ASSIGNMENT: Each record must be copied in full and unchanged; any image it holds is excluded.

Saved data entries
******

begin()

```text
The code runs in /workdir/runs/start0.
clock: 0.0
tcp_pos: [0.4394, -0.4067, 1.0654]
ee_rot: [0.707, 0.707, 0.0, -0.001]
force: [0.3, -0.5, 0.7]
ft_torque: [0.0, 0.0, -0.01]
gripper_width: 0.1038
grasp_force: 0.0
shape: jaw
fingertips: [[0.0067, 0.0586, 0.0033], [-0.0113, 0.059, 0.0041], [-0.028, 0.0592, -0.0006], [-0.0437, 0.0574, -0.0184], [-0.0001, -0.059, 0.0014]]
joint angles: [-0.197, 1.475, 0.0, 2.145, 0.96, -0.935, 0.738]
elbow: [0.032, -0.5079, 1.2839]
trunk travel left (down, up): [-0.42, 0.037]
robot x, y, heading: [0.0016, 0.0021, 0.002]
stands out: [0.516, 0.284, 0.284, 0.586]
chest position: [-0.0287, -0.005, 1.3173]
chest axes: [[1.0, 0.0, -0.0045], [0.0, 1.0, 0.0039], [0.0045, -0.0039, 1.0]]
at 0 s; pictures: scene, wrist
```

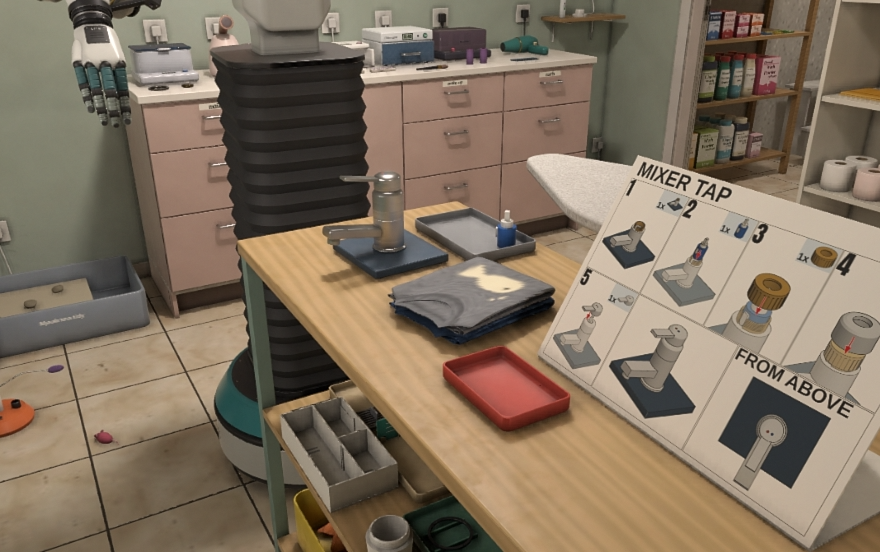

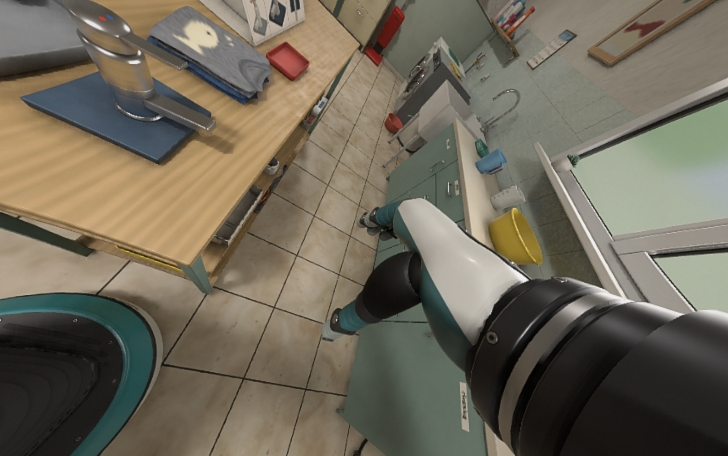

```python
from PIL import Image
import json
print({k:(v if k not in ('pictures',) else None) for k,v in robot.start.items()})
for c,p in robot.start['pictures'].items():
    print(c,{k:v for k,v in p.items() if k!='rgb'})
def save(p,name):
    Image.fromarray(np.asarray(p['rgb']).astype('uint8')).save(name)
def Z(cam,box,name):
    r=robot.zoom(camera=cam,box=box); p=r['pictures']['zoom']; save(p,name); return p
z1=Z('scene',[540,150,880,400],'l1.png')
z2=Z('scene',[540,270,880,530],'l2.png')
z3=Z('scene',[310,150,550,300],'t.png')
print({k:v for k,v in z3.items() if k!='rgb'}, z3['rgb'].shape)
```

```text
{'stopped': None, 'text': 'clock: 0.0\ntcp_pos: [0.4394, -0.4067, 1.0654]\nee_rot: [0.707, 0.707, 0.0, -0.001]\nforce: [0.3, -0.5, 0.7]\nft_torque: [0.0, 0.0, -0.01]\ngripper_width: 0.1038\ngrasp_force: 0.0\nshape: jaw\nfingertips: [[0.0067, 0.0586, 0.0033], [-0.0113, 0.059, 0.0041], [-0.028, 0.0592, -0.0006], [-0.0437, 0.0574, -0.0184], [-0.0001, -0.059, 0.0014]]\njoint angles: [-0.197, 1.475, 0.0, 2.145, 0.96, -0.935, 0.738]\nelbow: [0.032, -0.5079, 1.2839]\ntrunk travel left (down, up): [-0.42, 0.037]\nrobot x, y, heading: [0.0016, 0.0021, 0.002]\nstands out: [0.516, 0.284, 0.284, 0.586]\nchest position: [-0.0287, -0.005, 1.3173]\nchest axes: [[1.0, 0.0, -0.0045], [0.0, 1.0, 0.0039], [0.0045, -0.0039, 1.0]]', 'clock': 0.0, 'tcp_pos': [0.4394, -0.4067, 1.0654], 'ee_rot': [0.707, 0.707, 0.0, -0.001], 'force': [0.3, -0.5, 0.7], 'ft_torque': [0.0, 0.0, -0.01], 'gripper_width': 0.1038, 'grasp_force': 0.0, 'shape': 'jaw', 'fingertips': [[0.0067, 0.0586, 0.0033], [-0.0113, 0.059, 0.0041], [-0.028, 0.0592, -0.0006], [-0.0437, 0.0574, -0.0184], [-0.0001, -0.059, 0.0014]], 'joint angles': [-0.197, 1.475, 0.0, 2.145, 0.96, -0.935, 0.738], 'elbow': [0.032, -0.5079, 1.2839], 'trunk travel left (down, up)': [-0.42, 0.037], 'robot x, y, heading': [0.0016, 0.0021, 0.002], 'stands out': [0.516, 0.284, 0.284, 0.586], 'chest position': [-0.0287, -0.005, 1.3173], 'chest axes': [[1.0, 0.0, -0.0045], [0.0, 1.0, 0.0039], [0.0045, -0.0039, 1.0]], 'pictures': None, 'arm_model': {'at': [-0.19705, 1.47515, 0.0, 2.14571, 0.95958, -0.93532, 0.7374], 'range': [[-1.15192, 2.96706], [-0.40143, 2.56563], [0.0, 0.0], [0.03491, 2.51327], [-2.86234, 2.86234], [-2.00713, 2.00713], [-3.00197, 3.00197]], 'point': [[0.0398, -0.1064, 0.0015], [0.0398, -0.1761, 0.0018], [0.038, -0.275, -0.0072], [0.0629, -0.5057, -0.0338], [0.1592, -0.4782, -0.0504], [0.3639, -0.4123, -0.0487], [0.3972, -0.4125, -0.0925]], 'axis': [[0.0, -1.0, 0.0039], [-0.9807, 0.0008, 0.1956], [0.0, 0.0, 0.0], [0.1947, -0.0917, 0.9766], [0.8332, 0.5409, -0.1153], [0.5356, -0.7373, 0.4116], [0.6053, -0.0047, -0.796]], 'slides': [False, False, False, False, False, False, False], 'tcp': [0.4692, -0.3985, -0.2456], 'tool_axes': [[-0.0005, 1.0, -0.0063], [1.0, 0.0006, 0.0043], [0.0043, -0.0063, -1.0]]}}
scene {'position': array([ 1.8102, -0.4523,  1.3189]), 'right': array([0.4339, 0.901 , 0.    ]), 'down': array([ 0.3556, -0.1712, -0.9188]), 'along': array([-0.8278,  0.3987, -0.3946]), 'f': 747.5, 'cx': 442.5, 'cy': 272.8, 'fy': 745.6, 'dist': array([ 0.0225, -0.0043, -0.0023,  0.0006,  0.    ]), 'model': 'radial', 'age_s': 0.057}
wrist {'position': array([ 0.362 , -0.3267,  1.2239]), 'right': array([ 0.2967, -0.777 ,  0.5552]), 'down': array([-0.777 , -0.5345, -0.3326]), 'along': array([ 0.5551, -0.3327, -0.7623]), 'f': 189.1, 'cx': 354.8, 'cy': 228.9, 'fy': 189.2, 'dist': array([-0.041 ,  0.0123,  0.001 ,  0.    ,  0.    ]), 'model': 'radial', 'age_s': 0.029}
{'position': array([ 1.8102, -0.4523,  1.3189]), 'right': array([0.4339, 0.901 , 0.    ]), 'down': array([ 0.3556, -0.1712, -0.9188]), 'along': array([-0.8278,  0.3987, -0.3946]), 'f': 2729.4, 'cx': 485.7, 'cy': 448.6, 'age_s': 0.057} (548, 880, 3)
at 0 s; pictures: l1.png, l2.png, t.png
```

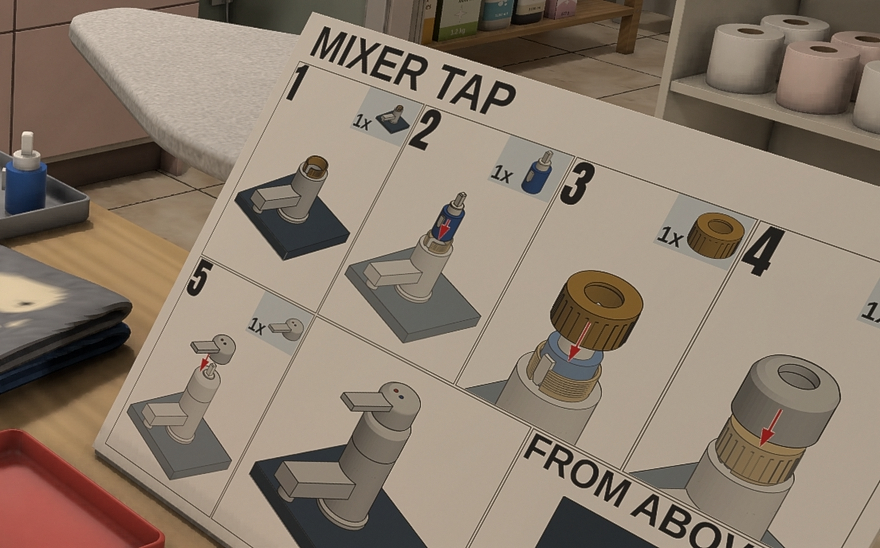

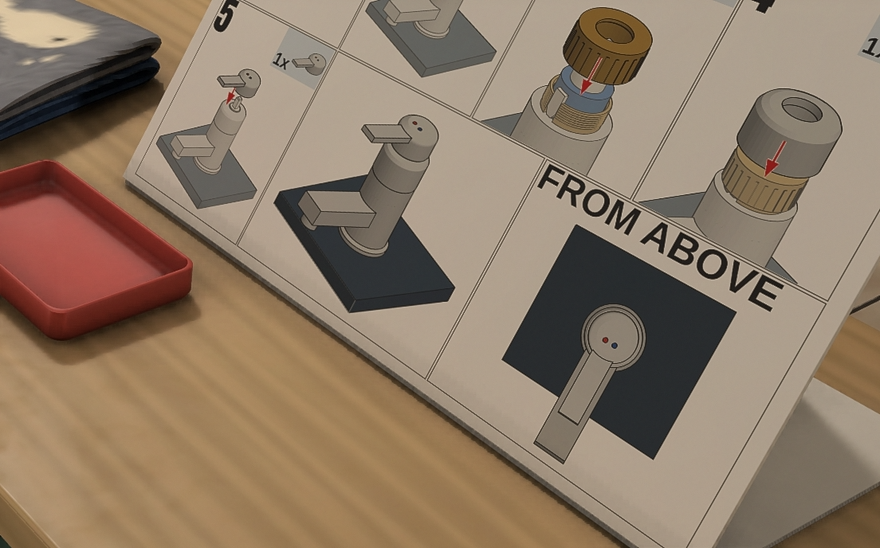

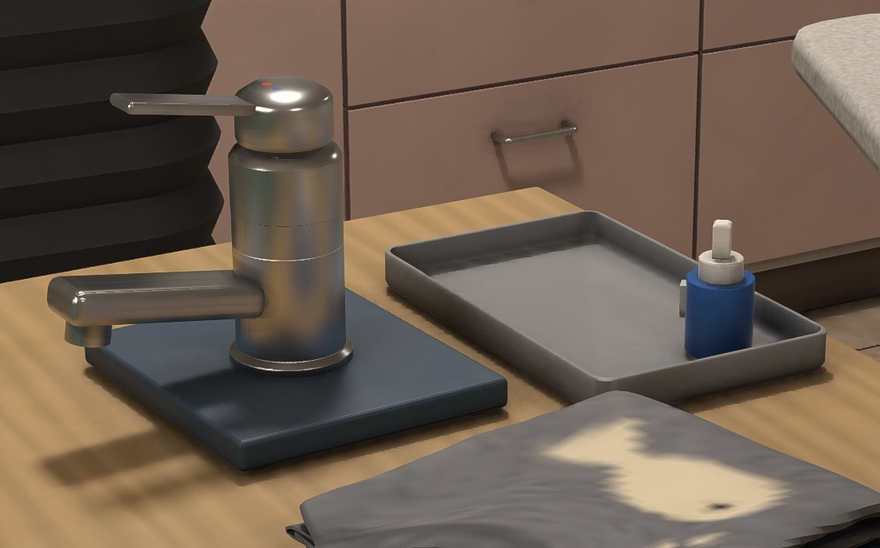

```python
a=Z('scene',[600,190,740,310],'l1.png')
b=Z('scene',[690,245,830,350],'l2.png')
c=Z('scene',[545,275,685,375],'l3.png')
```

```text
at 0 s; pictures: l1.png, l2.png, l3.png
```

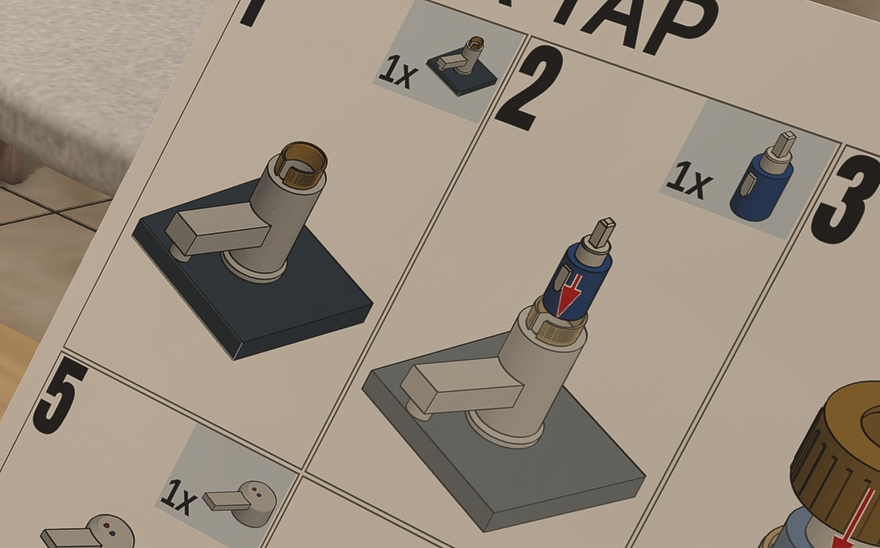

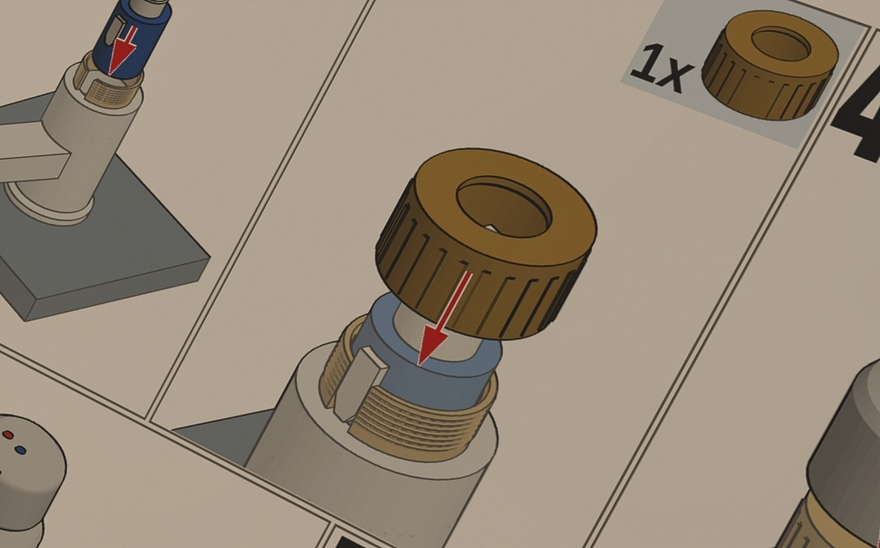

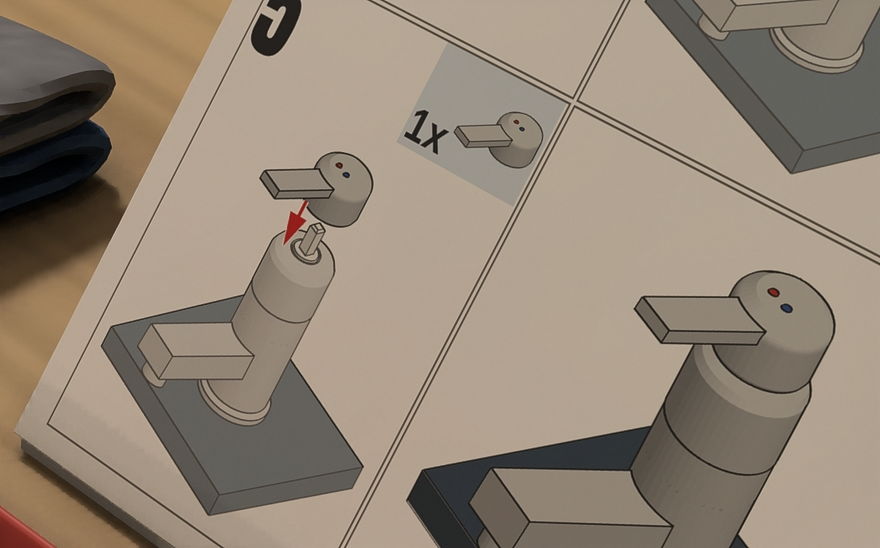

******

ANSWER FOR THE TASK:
begin()

```text
The code runs in /workdir/runs/start0.
clock: 0.0
tcp_pos: [0.4394, -0.4067, 1.0654]
ee_rot: [0.707, 0.707, 0.0, -0.001]
force: [0.3, -0.5, 0.7]
ft_torque: [0.0, 0.0, -0.01]
gripper_width: 0.1038
grasp_force: 0.0
shape: jaw
fingertips: [[0.0067, 0.0586, 0.0033], [-0.0113, 0.059, 0.0041], [-0.028, 0.0592, -0.0006], [-0.0437, 0.0574, -0.0184], [-0.0001, -0.059, 0.0014]]
joint angles: [-0.197, 1.475, 0.0, 2.145, 0.96, -0.935, 0.738]
elbow: [0.032, -0.5079, 1.2839]
trunk travel left (down, up): [-0.42, 0.037]
robot x, y, heading: [0.0016, 0.0021, 0.002]
stands out: [0.516, 0.284, 0.284, 0.586]
chest position: [-0.0287, -0.005, 1.3173]
chest axes: [[1.0, 0.0, -0.0045], [0.0, 1.0, 0.0039], [0.0045, -0.0039, 1.0]]
at 0 s; pictures: scene, wrist
```



```python
from PIL import Image
import json
print({k:(v if k not in ('pictures',) else None) for k,v in robot.start.items()})
for c,p in robot.start['pictures'].items():
    print(c,{k:v for k,v in p.items() if k!='rgb'})
def save(p,name):
    Image.fromarray(np.asarray(p['rgb']).astype('uint8')).save(name)
def Z(cam,box,name):
    r=robot.zoom(camera=cam,box=box); p=r['pictures']['zoom']; save(p,name); return p
z1=Z('scene',[540,150,880,400],'l1.png')
z2=Z('scene',[540,270,880,530],'l2.png')
z3=Z('scene',[310,150,550,300],'t.png')
print({k:v for k,v in z3.items() if k!='rgb'}, z3['rgb'].shape)
```

```text
{'stopped': None, 'text': 'clock: 0.0\ntcp_pos: [0.4394, -0.4067, 1.0654]\nee_rot: [0.707, 0.707, 0.0, -0.001]\nforce: [0.3, -0.5, 0.7]\nft_torque: [0.0, 0.0, -0.01]\ngripper_width: 0.1038\ngrasp_force: 0.0\nshape: jaw\nfingertips: [[0.0067, 0.0586, 0.0033], [-0.0113, 0.059, 0.0041], [-0.028, 0.0592, -0.0006], [-0.0437, 0.0574, -0.0184], [-0.0001, -0.059, 0.0014]]\njoint angles: [-0.197, 1.475, 0.0, 2.145, 0.96, -0.935, 0.738]\nelbow: [0.032, -0.5079, 1.2839]\ntrunk travel left (down, up): [-0.42, 0.037]\nrobot x, y, heading: [0.0016, 0.0021, 0.002]\nstands out: [0.516, 0.284, 0.284, 0.586]\nchest position: [-0.0287, -0.005, 1.3173]\nchest axes: [[1.0, 0.0, -0.0045], [0.0, 1.0, 0.0039], [0.0045, -0.0039, 1.0]]', 'clock': 0.0, 'tcp_pos': [0.4394, -0.4067, 1.0654], 'ee_rot': [0.707, 0.707, 0.0, -0.001], 'force': [0.3, -0.5, 0.7], 'ft_torque': [0.0, 0.0, -0.01], 'gripper_width': 0.1038, 'grasp_force': 0.0, 'shape': 'jaw', 'fingertips': [[0.0067, 0.0586, 0.0033], [-0.0113, 0.059, 0.0041], [-0.028, 0.0592, -0.0006], [-0.0437, 0.0574, -0.0184], [-0.0001, -0.059, 0.0014]], 'joint angles': [-0.197, 1.475, 0.0, 2.145, 0.96, -0.935, 0.738], 'elbow': [0.032, -0.5079, 1.2839], 'trunk travel left (down, up)': [-0.42, 0.037], 'robot x, y, heading': [0.0016, 0.0021, 0.002], 'stands out': [0.516, 0.284, 0.284, 0.586], 'chest position': [-0.0287, -0.005, 1.3173], 'chest axes': [[1.0, 0.0, -0.0045], [0.0, 1.0, 0.0039], [0.0045, -0.0039, 1.0]], 'pictures': None, 'arm_model': {'at': [-0.19705, 1.47515, 0.0, 2.14571, 0.95958, -0.93532, 0.7374], 'range': [[-1.15192, 2.96706], [-0.40143, 2.56563], [0.0, 0.0], [0.03491, 2.51327], [-2.86234, 2.86234], [-2.00713, 2.00713], [-3.00197, 3.00197]], 'point': [[0.0398, -0.1064, 0.0015], [0.0398, -0.1761, 0.0018], [0.038, -0.275, -0.0072], [0.0629, -0.5057, -0.0338], [0.1592, -0.4782, -0.0504], [0.3639, -0.4123, -0.0487], [0.3972, -0.4125, -0.0925]], 'axis': [[0.0, -1.0, 0.0039], [-0.9807, 0.0008, 0.1956], [0.0, 0.0, 0.0], [0.1947, -0.0917, 0.9766], [0.8332, 0.5409, -0.1153], [0.5356, -0.7373, 0.4116], [0.6053, -0.0047, -0.796]], 'slides': [False, False, False, False, False, False, False], 'tcp': [0.4692, -0.3985, -0.2456], 'tool_axes': [[-0.0005, 1.0, -0.0063], [1.0, 0.0006, 0.0043], [0.0043, -0.0063, -1.0]]}}
scene {'position': array([ 1.8102, -0.4523,  1.3189]), 'right': array([0.4339, 0.901 , 0.    ]), 'down': array([ 0.3556, -0.1712, -0.9188]), 'along': array([-0.8278,  0.3987, -0.3946]), 'f': 747.5, 'cx': 442.5, 'cy': 272.8, 'fy': 745.6, 'dist': array([ 0.0225, -0.0043, -0.0023,  0.0006,  0.    ]), 'model': 'radial', 'age_s': 0.057}
wrist {'position': array([ 0.362 , -0.3267,  1.2239]), 'right': array([ 0.2967, -0.777 ,  0.5552]), 'down': array([-0.777 , -0.5345, -0.3326]), 'along': array([ 0.5551, -0.3327, -0.7623]), 'f': 189.1, 'cx': 354.8, 'cy': 228.9, 'fy': 189.2, 'dist': array([-0.041 ,  0.0123,  0.001 ,  0.    ,  0.    ]), 'model': 'radial', 'age_s': 0.029}
{'position': array([ 1.8102, -0.4523,  1.3189]), 'right': array([0.4339, 0.901 , 0.    ]), 'down': array([ 0.3556, -0.1712, -0.9188]), 'along': array([-0.8278,  0.3987, -0.3946]), 'f': 2729.4, 'cx': 485.7, 'cy': 448.6, 'age_s': 0.057} (548, 880, 3)
at 0 s; pictures: l1.png, l2.png, t.png
```




```python
a=Z('scene',[600,190,740,310],'l1.png')
b=Z('scene',[690,245,830,350],'l2.png')
c=Z('scene',[545,275,685,375],'l3.png')
```

```text
at 0 s; pictures: l1.png, l2.png, l3.png
```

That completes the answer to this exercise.